Я опираюсь локтем на стол, а подбородком — на руку и делаю скучающее лицо.
Болдвинкеля это бесит.
— Вы нарочно выводите меня из себя, мадемуазель Пюсси. То, что вы учитесь с опережением на четыре года, не дает вам никаких особых прав — и уж тем более права так наплевательски относиться к своим преподавателям и соученикам!
Я сижу не шелохнувшись.
Уже в самом начале этой гневной тирады Мюгетт предостерегающе кладет руку мне на бедро, словно говоря: «Сиди и молчи, дай ему выговориться! Никаких грубостей в ответ!»
Она права.
Когда препод замолкает, я произношу нежным, как флейта, голоском:
— Вы закончили, месье?
— ЧТО-О-О?!
Я невозмутимо встаю, собираю вещи со стола в портфель и иду к двери.
Болдвинкель в оцепенении. Вся аудитория молчит. Мюгетт взглядом умоляет меня вернуться, но с меня хватит!
— Простите, — говорю я на ходу, — но у меня назначена встреча с моим наркодилером и подружками-наркоманками…
Я открываю дверь и добавляю:
— Мы собираемся вместе пойти в бассейн, где нас будет трахать старый профессор-педофил. Кажется, он преподает философию…
Обернувшись с порога и взглянув на аудиторию последний раз, я, издевательски копируя манеру Болдвинкеля, произношу:
— Хе-хе-хе!
Глава 23
— Совсем не обязательно друг друга убивать… — с трудом проговорила Жервеза.

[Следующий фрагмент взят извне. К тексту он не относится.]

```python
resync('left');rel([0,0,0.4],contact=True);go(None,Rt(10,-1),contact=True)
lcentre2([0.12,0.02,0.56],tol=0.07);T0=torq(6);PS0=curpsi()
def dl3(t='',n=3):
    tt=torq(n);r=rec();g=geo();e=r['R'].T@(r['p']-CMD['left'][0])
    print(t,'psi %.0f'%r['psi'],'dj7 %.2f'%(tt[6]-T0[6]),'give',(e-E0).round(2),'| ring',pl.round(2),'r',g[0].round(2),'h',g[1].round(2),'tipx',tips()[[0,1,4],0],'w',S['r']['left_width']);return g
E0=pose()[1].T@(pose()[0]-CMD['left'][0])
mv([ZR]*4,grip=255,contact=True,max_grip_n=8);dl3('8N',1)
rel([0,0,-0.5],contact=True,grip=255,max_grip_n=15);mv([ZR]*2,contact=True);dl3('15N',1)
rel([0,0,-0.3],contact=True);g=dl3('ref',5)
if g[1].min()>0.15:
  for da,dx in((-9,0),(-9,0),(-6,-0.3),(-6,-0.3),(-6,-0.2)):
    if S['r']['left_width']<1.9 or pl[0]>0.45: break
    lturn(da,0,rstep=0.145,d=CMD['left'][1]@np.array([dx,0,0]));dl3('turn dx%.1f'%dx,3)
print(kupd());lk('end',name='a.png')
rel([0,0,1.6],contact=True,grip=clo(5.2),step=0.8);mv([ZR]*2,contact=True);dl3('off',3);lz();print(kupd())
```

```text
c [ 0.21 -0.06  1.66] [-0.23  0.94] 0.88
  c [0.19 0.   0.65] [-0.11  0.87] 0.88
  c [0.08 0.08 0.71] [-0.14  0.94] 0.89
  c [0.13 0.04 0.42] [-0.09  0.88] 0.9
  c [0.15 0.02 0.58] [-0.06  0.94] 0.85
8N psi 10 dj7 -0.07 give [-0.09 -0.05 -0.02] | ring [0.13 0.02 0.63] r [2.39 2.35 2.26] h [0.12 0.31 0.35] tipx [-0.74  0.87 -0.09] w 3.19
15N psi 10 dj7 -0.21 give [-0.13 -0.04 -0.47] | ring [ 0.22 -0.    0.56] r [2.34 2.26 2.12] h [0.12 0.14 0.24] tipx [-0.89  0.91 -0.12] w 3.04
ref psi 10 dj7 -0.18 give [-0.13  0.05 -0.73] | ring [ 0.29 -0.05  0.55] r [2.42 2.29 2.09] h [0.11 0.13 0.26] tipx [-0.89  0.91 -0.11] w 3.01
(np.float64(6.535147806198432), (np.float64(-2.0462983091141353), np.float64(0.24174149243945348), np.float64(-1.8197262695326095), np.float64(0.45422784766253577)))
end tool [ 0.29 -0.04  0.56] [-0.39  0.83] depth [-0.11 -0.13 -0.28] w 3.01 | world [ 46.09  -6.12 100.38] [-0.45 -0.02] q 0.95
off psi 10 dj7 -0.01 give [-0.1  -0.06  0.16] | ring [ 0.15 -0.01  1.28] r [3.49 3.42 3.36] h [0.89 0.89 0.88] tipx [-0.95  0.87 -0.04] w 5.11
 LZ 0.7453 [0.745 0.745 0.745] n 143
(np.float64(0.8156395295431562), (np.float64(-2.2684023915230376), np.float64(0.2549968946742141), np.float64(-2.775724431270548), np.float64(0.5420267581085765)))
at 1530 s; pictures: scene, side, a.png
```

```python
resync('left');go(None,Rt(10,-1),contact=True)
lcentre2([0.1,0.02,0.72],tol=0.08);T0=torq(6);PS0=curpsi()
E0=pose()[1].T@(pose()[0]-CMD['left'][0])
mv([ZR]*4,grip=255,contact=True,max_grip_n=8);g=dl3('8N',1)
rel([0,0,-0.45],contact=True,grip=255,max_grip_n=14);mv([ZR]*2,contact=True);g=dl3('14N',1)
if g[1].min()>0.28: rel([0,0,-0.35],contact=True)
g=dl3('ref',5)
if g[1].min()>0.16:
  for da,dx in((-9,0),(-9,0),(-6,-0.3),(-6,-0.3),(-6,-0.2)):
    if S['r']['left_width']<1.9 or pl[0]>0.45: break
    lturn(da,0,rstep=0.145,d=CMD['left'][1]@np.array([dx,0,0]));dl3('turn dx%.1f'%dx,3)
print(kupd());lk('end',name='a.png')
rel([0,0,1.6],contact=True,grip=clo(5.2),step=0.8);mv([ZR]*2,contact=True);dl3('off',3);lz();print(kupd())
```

Сильвен застыл на месте, оглушенный. Лежащая в нескольких метрах от него, на полу вивария, его мать устало смотрела на своего противника.
— Да, вы правы, — сказал смотритель, поднимаясь, — нервничать нам ни к чему. Но вы иногда перебарщиваете, Вам ведь нравится унижать людей, так?
Жервеза отвела глаза, но все же нашла в себе силы при знать:
— Да, сегодня утром я была излишне… резка. Но слишком многое было поставлено на карту. Нельзя было допустить, чтобы кто-нибудь заподозрил…
— Это верно, — кивнул Любен.
Сильвен, по-прежнему изумленный, все же не упустил ни слова из этого диалога.
Никогда еще смотритель зоопарка не говорил так со своей патронессой. Никогда прежде в его голосе не звучали столь властные нотки.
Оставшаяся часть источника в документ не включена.